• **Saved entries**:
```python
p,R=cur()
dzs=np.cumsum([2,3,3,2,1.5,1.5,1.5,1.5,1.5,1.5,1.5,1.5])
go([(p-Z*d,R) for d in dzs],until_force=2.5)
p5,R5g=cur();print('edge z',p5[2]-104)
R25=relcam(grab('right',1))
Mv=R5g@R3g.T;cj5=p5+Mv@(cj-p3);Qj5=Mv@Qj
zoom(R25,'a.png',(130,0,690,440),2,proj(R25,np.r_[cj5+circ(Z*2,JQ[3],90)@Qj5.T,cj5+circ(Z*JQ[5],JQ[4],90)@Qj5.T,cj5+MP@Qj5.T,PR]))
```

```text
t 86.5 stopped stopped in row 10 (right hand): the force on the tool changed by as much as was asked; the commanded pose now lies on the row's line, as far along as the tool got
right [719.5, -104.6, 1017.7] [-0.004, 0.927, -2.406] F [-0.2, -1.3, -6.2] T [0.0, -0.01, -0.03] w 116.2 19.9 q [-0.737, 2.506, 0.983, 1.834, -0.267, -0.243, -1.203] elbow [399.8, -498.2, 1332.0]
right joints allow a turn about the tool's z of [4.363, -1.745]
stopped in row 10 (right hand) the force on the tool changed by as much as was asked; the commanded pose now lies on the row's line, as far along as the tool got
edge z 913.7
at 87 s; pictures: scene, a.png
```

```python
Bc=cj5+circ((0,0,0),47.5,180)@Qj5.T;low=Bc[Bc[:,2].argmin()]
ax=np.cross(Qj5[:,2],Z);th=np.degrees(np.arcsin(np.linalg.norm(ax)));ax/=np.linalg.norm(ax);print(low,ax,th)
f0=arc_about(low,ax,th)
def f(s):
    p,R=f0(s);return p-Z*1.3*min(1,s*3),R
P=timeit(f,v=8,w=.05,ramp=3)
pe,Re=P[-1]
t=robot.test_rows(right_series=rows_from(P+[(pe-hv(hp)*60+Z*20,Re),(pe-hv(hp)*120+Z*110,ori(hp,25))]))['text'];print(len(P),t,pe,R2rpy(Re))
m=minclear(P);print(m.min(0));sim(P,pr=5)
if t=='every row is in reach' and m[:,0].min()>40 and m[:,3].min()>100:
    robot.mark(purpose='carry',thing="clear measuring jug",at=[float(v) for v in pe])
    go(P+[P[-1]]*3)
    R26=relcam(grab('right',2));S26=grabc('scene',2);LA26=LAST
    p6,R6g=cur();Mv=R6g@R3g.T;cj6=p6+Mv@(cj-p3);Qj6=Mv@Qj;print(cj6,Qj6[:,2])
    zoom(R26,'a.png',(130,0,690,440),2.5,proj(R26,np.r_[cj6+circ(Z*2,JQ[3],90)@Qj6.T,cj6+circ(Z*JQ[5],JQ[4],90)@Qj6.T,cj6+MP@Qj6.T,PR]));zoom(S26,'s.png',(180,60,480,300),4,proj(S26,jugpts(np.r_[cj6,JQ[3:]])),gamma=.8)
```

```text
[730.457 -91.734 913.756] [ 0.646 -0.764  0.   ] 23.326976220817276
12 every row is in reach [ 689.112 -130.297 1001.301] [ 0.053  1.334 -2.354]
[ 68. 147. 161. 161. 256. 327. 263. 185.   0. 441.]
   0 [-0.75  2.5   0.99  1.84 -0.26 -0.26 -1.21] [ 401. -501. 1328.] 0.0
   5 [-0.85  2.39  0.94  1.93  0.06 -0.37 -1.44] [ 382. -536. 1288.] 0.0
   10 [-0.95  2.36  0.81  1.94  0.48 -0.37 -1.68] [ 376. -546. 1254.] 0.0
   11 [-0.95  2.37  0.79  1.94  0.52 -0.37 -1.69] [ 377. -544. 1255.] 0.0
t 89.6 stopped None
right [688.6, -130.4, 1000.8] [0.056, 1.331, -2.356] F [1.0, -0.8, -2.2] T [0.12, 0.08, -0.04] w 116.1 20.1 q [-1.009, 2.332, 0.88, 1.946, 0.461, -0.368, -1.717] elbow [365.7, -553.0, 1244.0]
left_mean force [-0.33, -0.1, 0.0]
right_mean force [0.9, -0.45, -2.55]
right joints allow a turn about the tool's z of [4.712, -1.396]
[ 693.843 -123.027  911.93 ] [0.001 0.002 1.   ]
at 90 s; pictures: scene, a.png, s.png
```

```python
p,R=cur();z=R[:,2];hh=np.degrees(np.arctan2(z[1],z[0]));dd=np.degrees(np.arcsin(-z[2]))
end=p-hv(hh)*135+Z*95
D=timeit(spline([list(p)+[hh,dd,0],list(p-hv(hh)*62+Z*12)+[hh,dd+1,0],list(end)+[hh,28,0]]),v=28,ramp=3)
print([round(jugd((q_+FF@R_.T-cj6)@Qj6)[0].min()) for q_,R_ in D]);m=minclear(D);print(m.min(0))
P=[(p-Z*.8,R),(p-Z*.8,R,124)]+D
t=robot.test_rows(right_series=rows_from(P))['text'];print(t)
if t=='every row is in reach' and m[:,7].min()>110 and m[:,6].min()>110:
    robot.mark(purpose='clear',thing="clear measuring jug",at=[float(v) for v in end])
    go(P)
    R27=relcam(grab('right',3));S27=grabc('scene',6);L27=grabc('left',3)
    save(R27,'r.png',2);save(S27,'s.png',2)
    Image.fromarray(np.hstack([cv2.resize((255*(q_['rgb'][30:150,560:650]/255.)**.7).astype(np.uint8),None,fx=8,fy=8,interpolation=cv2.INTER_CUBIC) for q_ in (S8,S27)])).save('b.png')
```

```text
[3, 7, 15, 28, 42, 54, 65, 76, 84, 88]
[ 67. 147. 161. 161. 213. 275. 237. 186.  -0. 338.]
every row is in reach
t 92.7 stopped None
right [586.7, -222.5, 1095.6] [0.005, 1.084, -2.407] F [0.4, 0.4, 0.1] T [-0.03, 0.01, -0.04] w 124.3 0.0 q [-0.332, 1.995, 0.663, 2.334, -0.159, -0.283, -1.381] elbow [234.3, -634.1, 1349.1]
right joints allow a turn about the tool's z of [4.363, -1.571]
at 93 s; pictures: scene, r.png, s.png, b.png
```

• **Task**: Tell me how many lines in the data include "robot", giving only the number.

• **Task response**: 4